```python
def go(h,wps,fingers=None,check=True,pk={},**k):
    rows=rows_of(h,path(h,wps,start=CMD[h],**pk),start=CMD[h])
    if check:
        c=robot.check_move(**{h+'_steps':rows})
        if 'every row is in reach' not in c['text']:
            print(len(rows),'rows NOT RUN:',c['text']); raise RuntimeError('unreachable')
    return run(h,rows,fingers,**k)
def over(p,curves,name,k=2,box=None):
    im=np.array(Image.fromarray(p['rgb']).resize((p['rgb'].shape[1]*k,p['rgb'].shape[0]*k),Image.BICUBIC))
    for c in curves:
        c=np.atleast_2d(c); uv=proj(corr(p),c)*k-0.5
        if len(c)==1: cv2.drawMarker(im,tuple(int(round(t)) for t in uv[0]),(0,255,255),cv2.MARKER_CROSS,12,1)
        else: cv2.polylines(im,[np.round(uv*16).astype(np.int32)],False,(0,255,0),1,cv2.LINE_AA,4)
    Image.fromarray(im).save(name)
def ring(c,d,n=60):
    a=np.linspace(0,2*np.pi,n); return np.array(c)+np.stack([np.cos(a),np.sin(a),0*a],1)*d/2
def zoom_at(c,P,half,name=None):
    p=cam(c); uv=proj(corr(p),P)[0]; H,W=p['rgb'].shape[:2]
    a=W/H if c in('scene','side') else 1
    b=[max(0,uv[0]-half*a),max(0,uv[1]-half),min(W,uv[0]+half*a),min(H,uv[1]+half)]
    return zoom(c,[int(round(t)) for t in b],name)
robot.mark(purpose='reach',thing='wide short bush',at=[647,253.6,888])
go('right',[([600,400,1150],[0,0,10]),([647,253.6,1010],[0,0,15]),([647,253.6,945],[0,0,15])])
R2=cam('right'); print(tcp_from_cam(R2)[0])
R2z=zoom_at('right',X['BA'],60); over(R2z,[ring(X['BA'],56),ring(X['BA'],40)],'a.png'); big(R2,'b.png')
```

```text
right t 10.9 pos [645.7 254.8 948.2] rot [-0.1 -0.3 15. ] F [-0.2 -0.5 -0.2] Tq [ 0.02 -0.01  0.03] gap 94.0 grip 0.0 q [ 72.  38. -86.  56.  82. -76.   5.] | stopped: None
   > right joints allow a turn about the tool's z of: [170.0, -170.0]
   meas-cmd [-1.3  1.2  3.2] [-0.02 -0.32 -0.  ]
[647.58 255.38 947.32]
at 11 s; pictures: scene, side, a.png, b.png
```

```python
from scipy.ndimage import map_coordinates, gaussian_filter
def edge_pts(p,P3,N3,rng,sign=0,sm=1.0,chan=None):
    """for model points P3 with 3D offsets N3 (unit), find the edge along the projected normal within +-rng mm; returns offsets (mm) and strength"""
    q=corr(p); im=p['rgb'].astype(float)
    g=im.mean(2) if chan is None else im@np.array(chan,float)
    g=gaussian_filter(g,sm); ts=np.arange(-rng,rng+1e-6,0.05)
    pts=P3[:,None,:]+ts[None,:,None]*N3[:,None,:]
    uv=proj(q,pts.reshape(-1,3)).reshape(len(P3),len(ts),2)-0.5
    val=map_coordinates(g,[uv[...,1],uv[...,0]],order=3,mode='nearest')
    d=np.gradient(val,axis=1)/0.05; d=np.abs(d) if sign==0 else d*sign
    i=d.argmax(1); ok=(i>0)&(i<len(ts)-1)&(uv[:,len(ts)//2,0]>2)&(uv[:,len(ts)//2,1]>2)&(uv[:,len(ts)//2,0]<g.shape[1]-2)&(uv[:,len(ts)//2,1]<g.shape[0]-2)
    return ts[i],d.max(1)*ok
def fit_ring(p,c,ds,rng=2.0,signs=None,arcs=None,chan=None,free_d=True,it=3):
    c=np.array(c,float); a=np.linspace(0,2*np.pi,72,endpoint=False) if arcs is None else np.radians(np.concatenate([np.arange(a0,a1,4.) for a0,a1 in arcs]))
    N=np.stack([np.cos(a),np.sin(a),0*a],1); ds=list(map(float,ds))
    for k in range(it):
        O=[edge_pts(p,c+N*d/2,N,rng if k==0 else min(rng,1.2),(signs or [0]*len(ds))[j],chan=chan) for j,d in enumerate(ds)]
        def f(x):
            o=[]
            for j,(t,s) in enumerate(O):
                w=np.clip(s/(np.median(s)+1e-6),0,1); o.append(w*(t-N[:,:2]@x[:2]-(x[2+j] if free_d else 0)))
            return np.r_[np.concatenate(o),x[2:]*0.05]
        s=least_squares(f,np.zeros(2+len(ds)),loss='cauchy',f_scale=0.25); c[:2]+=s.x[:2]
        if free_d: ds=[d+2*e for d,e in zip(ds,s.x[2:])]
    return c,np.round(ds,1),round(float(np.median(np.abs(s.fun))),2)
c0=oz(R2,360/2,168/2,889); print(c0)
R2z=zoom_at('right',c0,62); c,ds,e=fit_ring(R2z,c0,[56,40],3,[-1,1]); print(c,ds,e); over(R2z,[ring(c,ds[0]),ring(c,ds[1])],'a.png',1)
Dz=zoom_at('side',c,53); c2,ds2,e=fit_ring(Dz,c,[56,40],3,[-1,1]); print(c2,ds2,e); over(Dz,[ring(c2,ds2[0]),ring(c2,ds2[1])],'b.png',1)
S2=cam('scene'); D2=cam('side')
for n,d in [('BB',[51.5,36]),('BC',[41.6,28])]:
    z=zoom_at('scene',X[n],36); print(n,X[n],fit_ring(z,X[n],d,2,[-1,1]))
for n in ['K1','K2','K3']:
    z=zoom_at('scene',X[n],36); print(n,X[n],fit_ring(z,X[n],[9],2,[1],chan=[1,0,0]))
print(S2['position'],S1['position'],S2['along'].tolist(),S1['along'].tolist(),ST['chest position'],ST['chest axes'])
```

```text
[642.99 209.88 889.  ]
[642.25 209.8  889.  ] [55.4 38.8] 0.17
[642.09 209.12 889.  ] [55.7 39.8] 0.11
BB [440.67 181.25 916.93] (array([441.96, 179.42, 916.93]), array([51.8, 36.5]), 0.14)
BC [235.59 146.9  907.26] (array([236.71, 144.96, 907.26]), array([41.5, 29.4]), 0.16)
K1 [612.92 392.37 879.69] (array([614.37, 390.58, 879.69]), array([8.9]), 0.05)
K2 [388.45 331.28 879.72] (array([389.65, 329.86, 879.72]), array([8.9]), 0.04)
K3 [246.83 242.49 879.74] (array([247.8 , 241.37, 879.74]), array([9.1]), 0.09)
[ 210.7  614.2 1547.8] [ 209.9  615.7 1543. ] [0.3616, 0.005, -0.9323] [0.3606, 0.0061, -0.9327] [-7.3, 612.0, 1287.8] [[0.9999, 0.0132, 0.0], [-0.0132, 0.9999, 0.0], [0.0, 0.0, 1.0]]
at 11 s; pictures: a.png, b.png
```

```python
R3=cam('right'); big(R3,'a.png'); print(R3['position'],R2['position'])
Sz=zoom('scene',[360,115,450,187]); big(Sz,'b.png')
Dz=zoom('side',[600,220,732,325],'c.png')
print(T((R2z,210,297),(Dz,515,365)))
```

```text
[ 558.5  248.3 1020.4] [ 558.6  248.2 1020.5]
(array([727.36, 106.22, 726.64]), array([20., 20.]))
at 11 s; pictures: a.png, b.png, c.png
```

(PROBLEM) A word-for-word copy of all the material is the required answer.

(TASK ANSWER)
```python
def go(h,wps,fingers=None,check=True,pk={},**k):
    rows=rows_of(h,path(h,wps,start=CMD[h],**pk),start=CMD[h])
    if check:
        c=robot.check_move(**{h+'_steps':rows})
        if 'every row is in reach' not in c['text']:
            print(len(rows),'rows NOT RUN:',c['text']); raise RuntimeError('unreachable')
    return run(h,rows,fingers,**k)
def over(p,curves,name,k=2,box=None):
    im=np.array(Image.fromarray(p['rgb']).resize((p['rgb'].shape[1]*k,p['rgb'].shape[0]*k),Image.BICUBIC))
    for c in curves:
        c=np.atleast_2d(c); uv=proj(corr(p),c)*k-0.5
        if len(c)==1: cv2.drawMarker(im,tuple(int(round(t)) for t in uv[0]),(0,255,255),cv2.MARKER_CROSS,12,1)
        else: cv2.polylines(im,[np.round(uv*16).astype(np.int32)],False,(0,255,0),1,cv2.LINE_AA,4)
    Image.fromarray(im).save(name)
def ring(c,d,n=60):
    a=np.linspace(0,2*np.pi,n); return np.array(c)+np.stack([np.cos(a),np.sin(a),0*a],1)*d/2
def zoom_at(c,P,half,name=None):
    p=cam(c); uv=proj(corr(p),P)[0]; H,W=p['rgb'].shape[:2]
    a=W/H if c in('scene','side') else 1
    b=[max(0,uv[0]-half*a),max(0,uv[1]-half),min(W,uv[0]+half*a),min(H,uv[1]+half)]
    return zoom(c,[int(round(t)) for t in b],name)
robot.mark(purpose='reach',thing='wide short bush',at=[647,253.6,888])
go('right',[([600,400,1150],[0,0,10]),([647,253.6,1010],[0,0,15]),([647,253.6,945],[0,0,15])])
R2=cam('right'); print(tcp_from_cam(R2)[0])
R2z=zoom_at('right',X['BA'],60); over(R2z,[ring(X['BA'],56),ring(X['BA'],40)],'a.png'); big(R2,'b.png')
```

```text
right t 10.9 pos [645.7 254.8 948.2] rot [-0.1 -0.3 15. ] F [-0.2 -0.5 -0.2] Tq [ 0.02 -0.01  0.03] gap 94.0 grip 0.0 q [ 72.  38. -86.  56.  82. -76.   5.] | stopped: None
   > right joints allow a turn about the tool's z of: [170.0, -170.0]
   meas-cmd [-1.3  1.2  3.2] [-0.02 -0.32 -0.  ]
[647.58 255.38 947.32]
at 11 s; pictures: scene, side, a.png, b.png
```

```python
from scipy.ndimage import map_coordinates, gaussian_filter
def edge_pts(p,P3,N3,rng,sign=0,sm=1.0,chan=None):
    """for model points P3 with 3D offsets N3 (unit), find the edge along the projected normal within +-rng mm; returns offsets (mm) and strength"""
    q=corr(p); im=p['rgb'].astype(float)
    g=im.mean(2) if chan is None else im@np.array(chan,float)
    g=gaussian_filter(g,sm); ts=np.arange(-rng,rng+1e-6,0.05)
    pts=P3[:,None,:]+ts[None,:,None]*N3[:,None,:]
    uv=proj(q,pts.reshape(-1,3)).reshape(len(P3),len(ts),2)-0.5
    val=map_coordinates(g,[uv[...,1],uv[...,0]],order=3,mode='nearest')
    d=np.gradient(val,axis=1)/0.05; d=np.abs(d) if sign==0 else d*sign
    i=d.argmax(1); ok=(i>0)&(i<len(ts)-1)&(uv[:,len(ts)//2,0]>2)&(uv[:,len(ts)//2,1]>2)&(uv[:,len(ts)//2,0]<g.shape[1]-2)&(uv[:,len(ts)//2,1]<g.shape[0]-2)
    return ts[i],d.max(1)*ok
def fit_ring(p,c,ds,rng=2.0,signs=None,arcs=None,chan=None,free_d=True,it=3):
    c=np.array(c,float); a=np.linspace(0,2*np.pi,72,endpoint=False) if arcs is None else np.radians(np.concatenate([np.arange(a0,a1,4.) for a0,a1 in arcs]))
    N=np.stack([np.cos(a),np.sin(a),0*a],1); ds=list(map(float,ds))
    for k in range(it):
        O=[edge_pts(p,c+N*d/2,N,rng if k==0 else min(rng,1.2),(signs or [0]*len(ds))[j],chan=chan) for j,d in enumerate(ds)]
        def f(x):
            o=[]
            for j,(t,s) in enumerate(O):
                w=np.clip(s/(np.median(s)+1e-6),0,1); o.append(w*(t-N[:,:2]@x[:2]-(x[2+j] if free_d else 0)))
            return np.r_[np.concatenate(o),x[2:]*0.05]
        s=least_squares(f,np.zeros(2+len(ds)),loss='cauchy',f_scale=0.25); c[:2]+=s.x[:2]
        if free_d: ds=[d+2*e for d,e in zip(ds,s.x[2:])]
    return c,np.round(ds,1),round(float(np.median(np.abs(s.fun))),2)
c0=oz(R2,360/2,168/2,889); print(c0)
R2z=zoom_at('right',c0,62); c,ds,e=fit_ring(R2z,c0,[56,40],3,[-1,1]); print(c,ds,e); over(R2z,[ring(c,ds[0]),ring(c,ds[1])],'a.png',1)
Dz=zoom_at('side',c,53); c2,ds2,e=fit_ring(Dz,c,[56,40],3,[-1,1]); print(c2,ds2,e); over(Dz,[ring(c2,ds2[0]),ring(c2,ds2[1])],'b.png',1)
S2=cam('scene'); D2=cam('side')
for n,d in [('BB',[51.5,36]),('BC',[41.6,28])]:
    z=zoom_at('scene',X[n],36); print(n,X[n],fit_ring(z,X[n],d,2,[-1,1]))
for n in ['K1','K2','K3']:
    z=zoom_at('scene',X[n],36); print(n,X[n],fit_ring(z,X[n],[9],2,[1],chan=[1,0,0]))
print(S2['position'],S1['position'],S2['along'].tolist(),S1['along'].tolist(),ST['chest position'],ST['chest axes'])
```

```text
[642.99 209.88 889.  ]
[642.25 209.8  889.  ] [55.4 38.8] 0.17
[642.09 209.12 889.  ] [55.7 39.8] 0.11
BB [440.67 181.25 916.93] (array([441.96, 179.42, 916.93]), array([51.8, 36.5]), 0.14)
BC [235.59 146.9  907.26] (array([236.71, 144.96, 907.26]), array([41.5, 29.4]), 0.16)
K1 [612.92 392.37 879.69] (array([614.37, 390.58, 879.69]), array([8.9]), 0.05)
K2 [388.45 331.28 879.72] (array([389.65, 329.86, 879.72]), array([8.9]), 0.04)
K3 [246.83 242.49 879.74] (array([247.8 , 241.37, 879.74]), array([9.1]), 0.09)
[ 210.7  614.2 1547.8] [ 209.9  615.7 1543. ] [0.3616, 0.005, -0.9323] [0.3606, 0.0061, -0.9327] [-7.3, 612.0, 1287.8] [[0.9999, 0.0132, 0.0], [-0.0132, 0.9999, 0.0], [0.0, 0.0, 1.0]]
at 11 s; pictures: a.png, b.png
```

```python
R3=cam('right'); big(R3,'a.png'); print(R3['position'],R2['position'])
Sz=zoom('scene',[360,115,450,187]); big(Sz,'b.png')
Dz=zoom('side',[600,220,732,325],'c.png')
print(T((R2z,210,297),(Dz,515,365)))
```

```text
[ 558.5  248.3 1020.4] [ 558.6  248.2 1020.5]
(array([727.36, 106.22, 726.64]), array([20., 20.]))
at 11 s; pictures: a.png, b.png, c.png
```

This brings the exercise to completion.